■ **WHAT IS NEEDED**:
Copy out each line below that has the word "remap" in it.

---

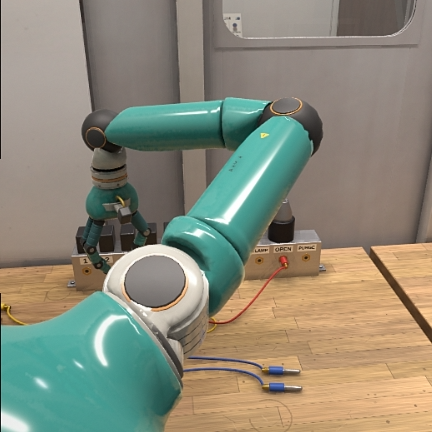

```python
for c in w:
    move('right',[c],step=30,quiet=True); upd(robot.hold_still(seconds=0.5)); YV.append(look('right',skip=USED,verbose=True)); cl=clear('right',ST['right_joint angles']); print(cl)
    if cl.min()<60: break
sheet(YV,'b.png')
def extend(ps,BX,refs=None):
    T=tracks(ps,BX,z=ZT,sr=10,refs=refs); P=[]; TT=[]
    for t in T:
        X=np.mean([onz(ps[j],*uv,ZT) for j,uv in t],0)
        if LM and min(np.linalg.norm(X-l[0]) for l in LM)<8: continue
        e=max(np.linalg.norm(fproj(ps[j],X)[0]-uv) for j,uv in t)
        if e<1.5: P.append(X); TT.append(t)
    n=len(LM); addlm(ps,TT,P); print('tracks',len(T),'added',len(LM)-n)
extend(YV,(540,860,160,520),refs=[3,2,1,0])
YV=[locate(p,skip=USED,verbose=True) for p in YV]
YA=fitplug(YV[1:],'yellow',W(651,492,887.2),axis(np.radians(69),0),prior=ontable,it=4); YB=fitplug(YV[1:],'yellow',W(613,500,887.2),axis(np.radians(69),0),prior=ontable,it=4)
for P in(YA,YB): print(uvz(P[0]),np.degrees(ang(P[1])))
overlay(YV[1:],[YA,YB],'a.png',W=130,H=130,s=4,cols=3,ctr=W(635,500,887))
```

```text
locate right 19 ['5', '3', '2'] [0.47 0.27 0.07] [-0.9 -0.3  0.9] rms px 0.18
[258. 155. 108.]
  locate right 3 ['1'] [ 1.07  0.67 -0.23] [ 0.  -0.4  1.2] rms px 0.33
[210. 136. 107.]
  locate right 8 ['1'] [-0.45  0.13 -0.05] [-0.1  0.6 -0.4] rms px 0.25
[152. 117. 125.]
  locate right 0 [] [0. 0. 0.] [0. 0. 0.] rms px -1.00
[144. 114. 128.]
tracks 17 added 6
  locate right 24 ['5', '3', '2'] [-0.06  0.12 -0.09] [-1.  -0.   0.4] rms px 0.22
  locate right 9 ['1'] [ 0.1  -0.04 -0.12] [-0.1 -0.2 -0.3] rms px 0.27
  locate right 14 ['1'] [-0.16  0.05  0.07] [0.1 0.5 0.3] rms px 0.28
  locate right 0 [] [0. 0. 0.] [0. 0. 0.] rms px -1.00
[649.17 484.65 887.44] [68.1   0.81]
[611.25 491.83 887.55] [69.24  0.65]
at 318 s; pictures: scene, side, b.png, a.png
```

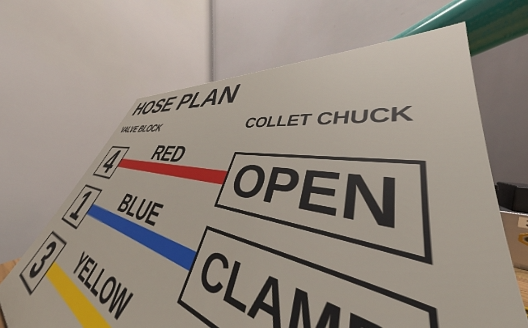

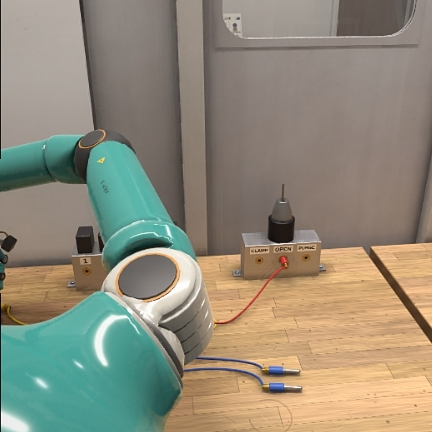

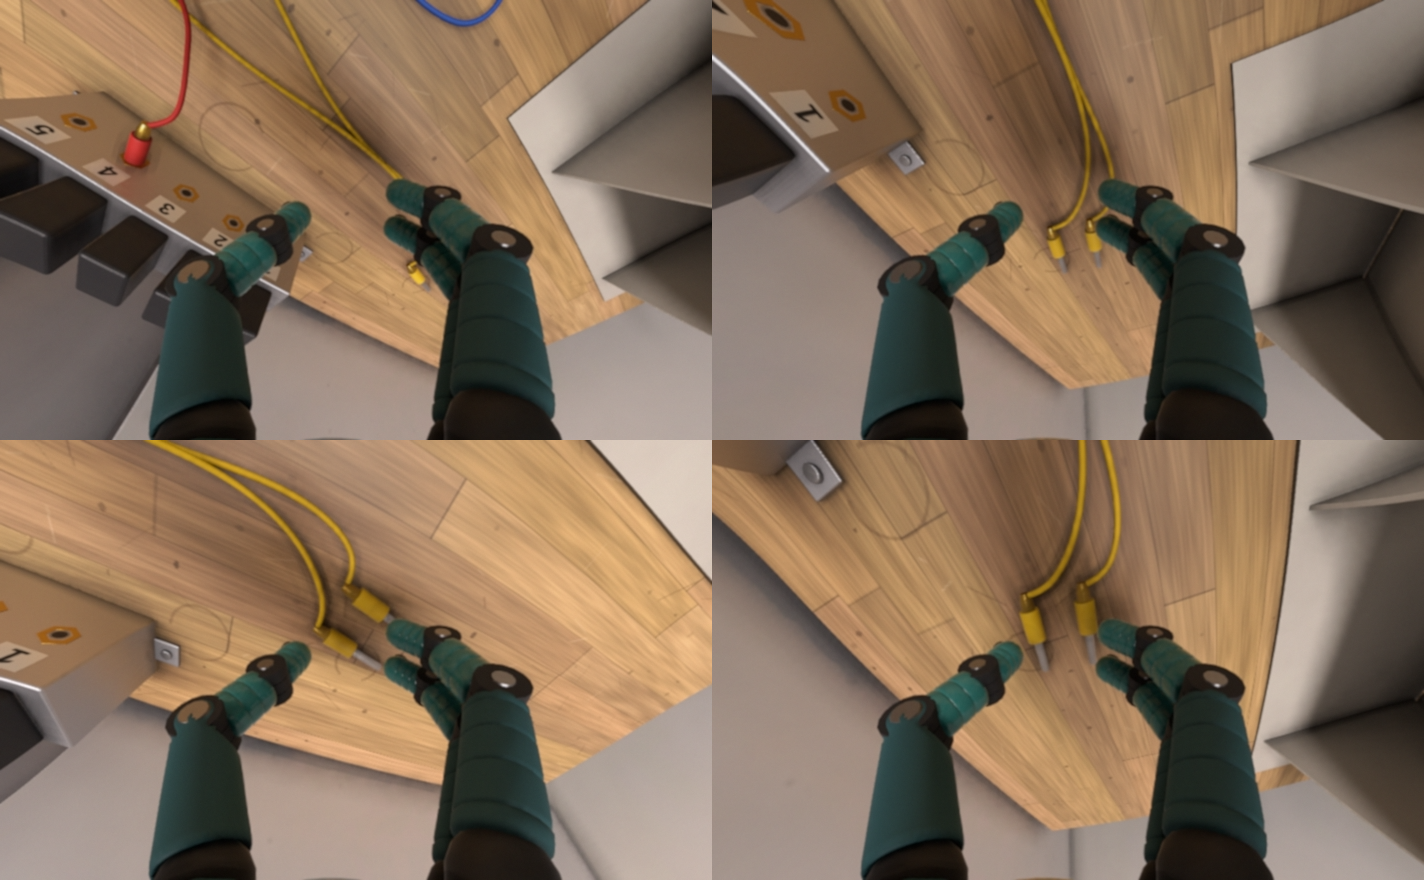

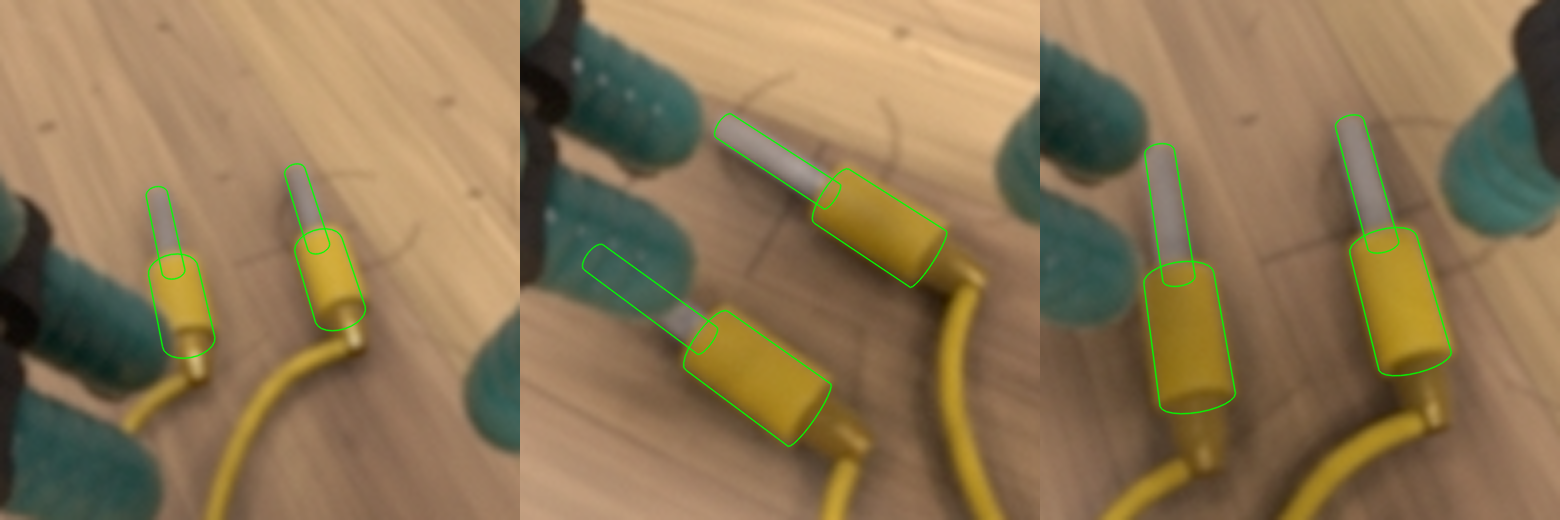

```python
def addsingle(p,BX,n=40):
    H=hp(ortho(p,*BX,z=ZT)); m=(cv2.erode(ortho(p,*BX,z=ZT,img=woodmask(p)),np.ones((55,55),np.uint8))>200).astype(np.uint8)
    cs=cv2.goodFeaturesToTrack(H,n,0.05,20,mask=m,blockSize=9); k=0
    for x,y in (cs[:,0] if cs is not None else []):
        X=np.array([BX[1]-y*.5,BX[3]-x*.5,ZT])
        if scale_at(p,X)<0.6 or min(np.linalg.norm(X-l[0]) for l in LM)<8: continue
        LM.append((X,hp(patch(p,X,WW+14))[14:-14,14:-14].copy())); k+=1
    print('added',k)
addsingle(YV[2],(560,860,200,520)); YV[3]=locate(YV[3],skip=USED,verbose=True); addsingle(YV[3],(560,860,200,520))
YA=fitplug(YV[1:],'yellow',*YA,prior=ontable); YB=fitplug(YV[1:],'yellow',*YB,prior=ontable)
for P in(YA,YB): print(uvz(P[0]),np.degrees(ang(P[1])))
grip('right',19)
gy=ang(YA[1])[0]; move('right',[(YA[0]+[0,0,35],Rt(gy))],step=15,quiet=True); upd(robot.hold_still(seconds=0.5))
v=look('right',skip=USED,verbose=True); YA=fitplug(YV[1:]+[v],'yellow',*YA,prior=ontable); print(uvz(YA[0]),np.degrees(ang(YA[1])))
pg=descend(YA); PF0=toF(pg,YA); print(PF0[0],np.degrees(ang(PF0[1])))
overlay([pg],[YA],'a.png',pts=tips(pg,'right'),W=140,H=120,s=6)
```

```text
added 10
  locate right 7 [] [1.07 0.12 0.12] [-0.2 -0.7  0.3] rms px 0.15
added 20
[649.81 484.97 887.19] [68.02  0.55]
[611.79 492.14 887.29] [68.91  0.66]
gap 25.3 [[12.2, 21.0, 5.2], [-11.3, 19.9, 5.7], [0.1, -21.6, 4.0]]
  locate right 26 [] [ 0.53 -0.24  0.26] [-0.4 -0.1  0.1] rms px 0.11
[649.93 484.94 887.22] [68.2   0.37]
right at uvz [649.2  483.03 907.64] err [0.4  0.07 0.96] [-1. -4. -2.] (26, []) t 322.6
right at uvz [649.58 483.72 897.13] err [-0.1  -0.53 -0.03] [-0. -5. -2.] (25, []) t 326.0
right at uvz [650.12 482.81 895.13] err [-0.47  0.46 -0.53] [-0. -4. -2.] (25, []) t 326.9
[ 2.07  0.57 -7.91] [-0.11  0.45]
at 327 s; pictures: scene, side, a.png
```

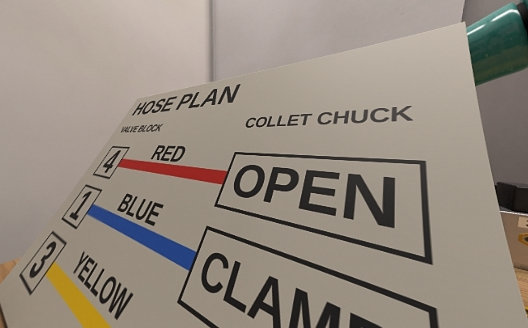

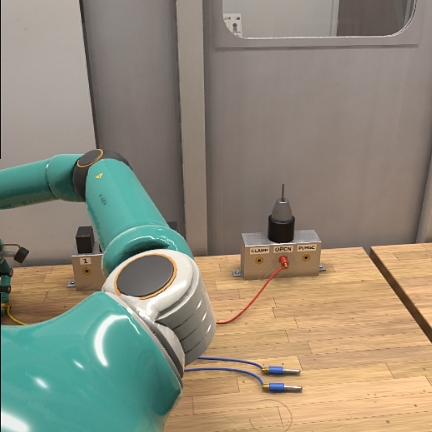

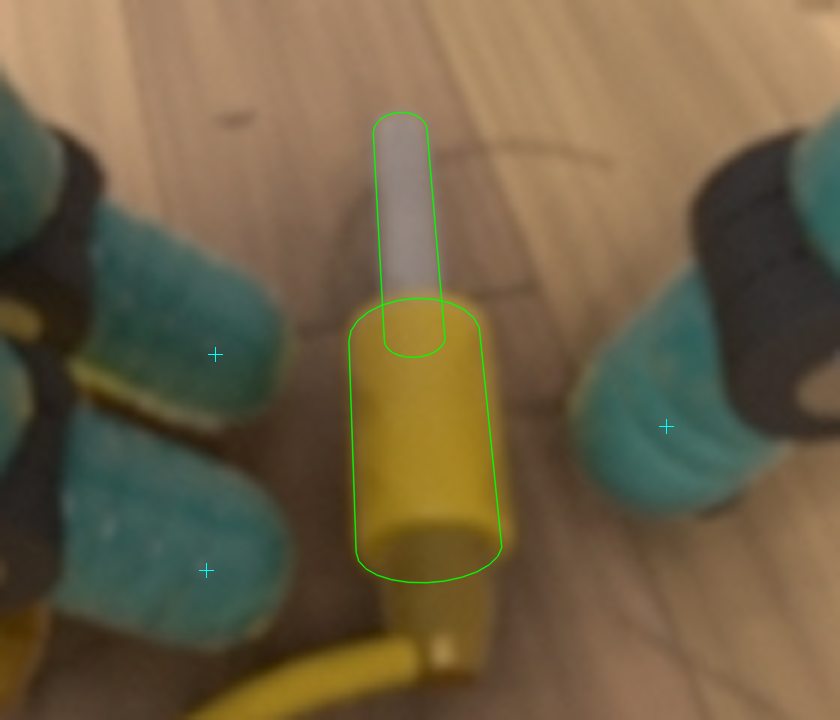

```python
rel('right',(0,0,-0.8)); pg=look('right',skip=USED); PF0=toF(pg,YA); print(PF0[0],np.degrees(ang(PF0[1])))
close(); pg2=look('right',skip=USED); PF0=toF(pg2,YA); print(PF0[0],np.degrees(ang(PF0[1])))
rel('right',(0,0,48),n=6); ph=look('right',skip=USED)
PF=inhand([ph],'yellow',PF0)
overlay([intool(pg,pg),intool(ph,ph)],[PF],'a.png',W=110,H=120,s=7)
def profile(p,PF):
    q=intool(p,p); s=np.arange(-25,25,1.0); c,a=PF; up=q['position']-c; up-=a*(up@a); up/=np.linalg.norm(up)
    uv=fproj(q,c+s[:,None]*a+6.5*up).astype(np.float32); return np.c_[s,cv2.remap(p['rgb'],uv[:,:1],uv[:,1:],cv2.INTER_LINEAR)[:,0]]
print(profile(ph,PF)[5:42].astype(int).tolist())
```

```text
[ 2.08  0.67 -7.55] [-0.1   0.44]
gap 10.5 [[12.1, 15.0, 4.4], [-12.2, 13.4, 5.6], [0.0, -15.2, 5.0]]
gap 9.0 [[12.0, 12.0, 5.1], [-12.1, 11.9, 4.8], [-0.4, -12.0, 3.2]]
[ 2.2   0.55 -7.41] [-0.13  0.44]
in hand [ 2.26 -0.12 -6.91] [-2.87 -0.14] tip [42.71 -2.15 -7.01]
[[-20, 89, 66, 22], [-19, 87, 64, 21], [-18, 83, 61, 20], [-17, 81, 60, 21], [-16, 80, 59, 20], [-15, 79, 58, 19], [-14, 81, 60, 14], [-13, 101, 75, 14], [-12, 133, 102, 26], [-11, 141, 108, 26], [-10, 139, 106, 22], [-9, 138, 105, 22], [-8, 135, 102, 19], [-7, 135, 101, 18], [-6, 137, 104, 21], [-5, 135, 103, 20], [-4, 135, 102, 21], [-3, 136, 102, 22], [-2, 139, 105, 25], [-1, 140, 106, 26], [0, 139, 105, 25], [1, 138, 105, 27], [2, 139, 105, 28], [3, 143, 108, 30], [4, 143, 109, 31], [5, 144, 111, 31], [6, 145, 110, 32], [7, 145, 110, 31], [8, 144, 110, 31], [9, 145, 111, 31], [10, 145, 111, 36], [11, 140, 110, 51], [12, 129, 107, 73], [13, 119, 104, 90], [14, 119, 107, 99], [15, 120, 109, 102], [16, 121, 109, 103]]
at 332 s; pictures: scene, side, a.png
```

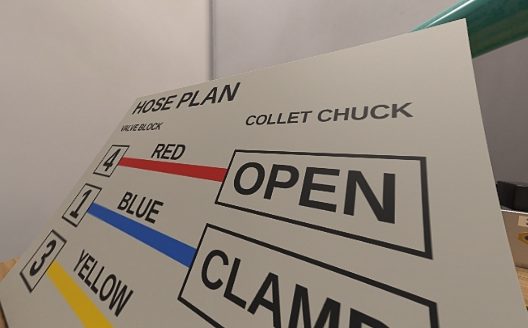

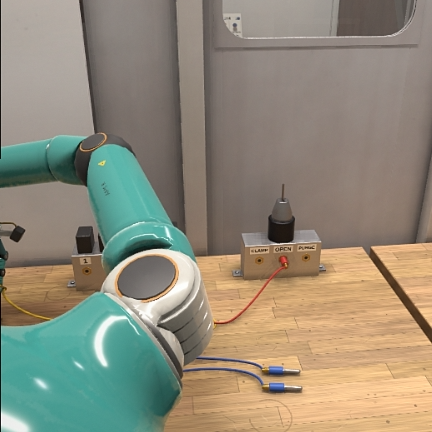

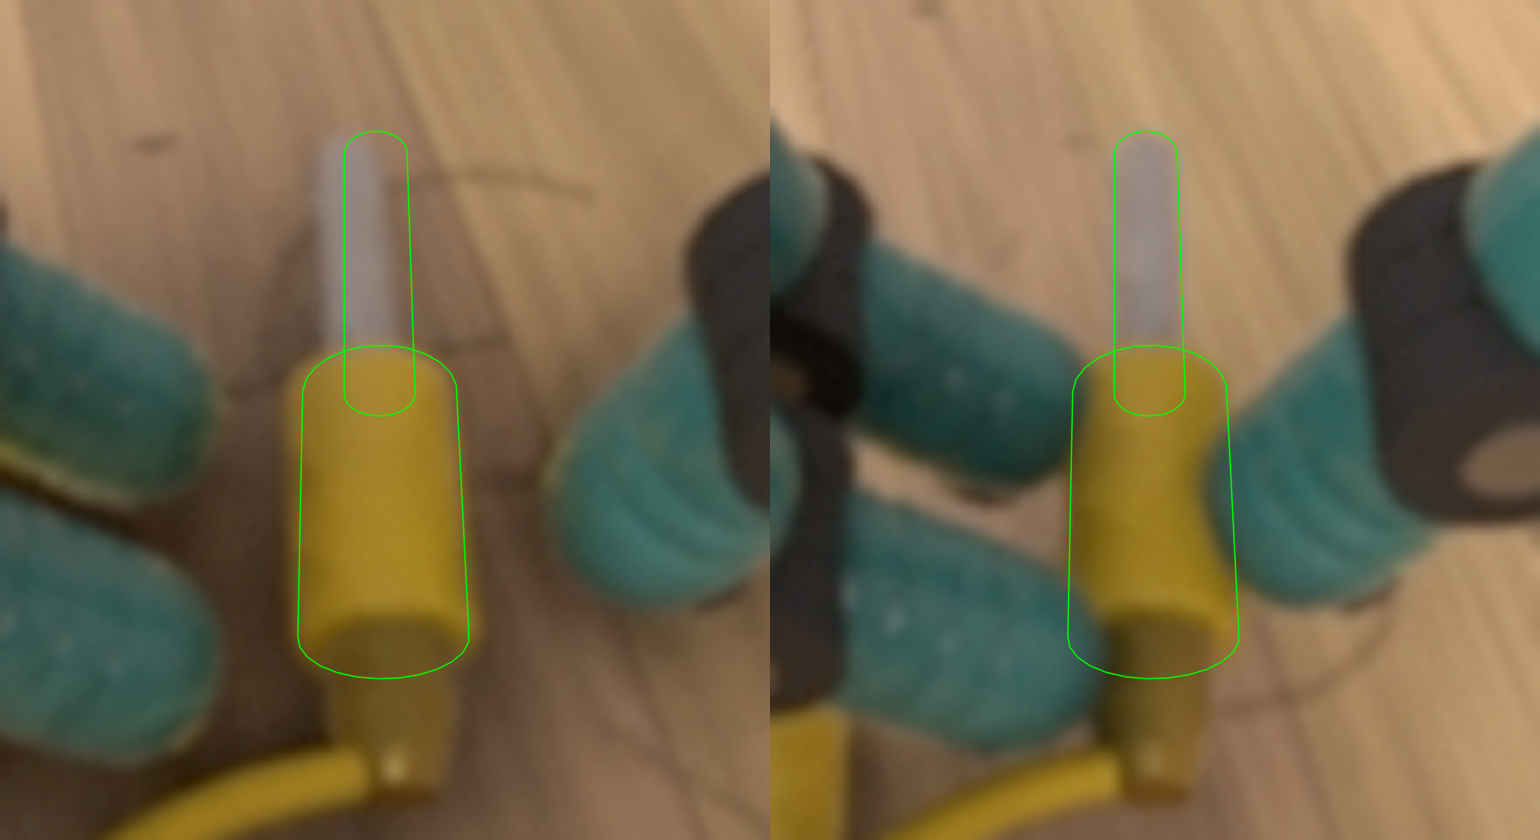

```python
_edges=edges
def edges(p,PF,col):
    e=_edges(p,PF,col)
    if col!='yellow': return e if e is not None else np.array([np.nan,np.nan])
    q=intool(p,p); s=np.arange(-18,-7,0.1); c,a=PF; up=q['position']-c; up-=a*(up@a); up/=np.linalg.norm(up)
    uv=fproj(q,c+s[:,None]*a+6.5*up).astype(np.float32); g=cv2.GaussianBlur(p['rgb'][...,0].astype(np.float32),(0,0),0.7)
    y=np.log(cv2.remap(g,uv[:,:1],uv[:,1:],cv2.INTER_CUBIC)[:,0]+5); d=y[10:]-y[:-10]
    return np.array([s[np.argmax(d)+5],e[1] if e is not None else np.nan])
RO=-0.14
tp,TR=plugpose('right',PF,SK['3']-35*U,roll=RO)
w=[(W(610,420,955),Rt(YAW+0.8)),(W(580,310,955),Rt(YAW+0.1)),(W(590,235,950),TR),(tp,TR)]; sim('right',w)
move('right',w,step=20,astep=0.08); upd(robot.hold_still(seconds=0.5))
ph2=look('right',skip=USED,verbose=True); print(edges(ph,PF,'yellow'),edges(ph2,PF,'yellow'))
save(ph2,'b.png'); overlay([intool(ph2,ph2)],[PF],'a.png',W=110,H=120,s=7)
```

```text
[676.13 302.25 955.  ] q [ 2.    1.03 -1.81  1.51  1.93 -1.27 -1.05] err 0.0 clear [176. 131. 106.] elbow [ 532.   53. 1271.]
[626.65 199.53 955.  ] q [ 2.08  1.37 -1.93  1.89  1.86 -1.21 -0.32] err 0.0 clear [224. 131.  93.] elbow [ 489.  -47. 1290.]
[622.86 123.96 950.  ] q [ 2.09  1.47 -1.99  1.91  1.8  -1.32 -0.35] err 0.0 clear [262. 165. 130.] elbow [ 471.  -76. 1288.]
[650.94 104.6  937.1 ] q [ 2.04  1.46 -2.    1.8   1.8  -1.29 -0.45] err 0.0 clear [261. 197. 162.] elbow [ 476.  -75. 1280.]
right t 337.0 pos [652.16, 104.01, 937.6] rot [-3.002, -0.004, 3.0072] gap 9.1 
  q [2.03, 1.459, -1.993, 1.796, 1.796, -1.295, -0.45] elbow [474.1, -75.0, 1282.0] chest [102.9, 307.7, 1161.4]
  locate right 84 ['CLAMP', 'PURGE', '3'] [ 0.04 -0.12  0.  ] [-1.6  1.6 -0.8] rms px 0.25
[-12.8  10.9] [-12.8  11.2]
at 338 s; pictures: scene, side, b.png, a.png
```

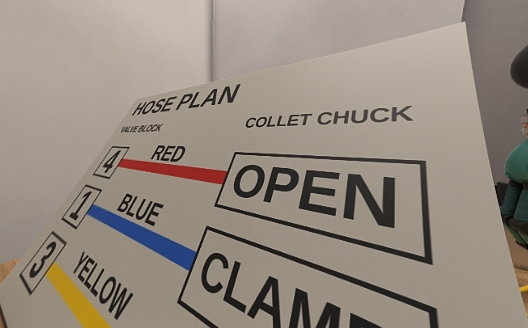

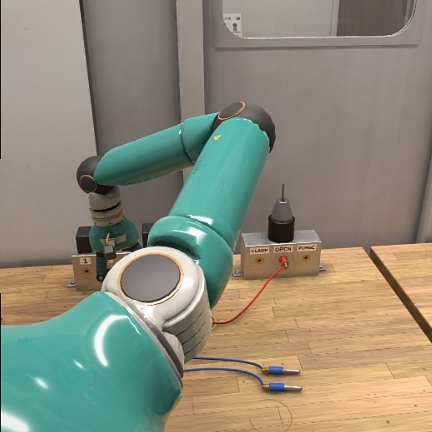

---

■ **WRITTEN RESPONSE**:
    uv=fproj(q,c+s[:,None]*a+6.5*up).astype(np.float32); return np.c_[s,cv2.remap(p['rgb'],uv[:,:1],uv[:,1:],cv2.INTER_LINEAR)[:,0]]
    y=np.log(cv2.remap(g,uv[:,:1],uv[:,1:],cv2.INTER_CUBIC)[:,0]+5); d=y[10:]-y[:-10]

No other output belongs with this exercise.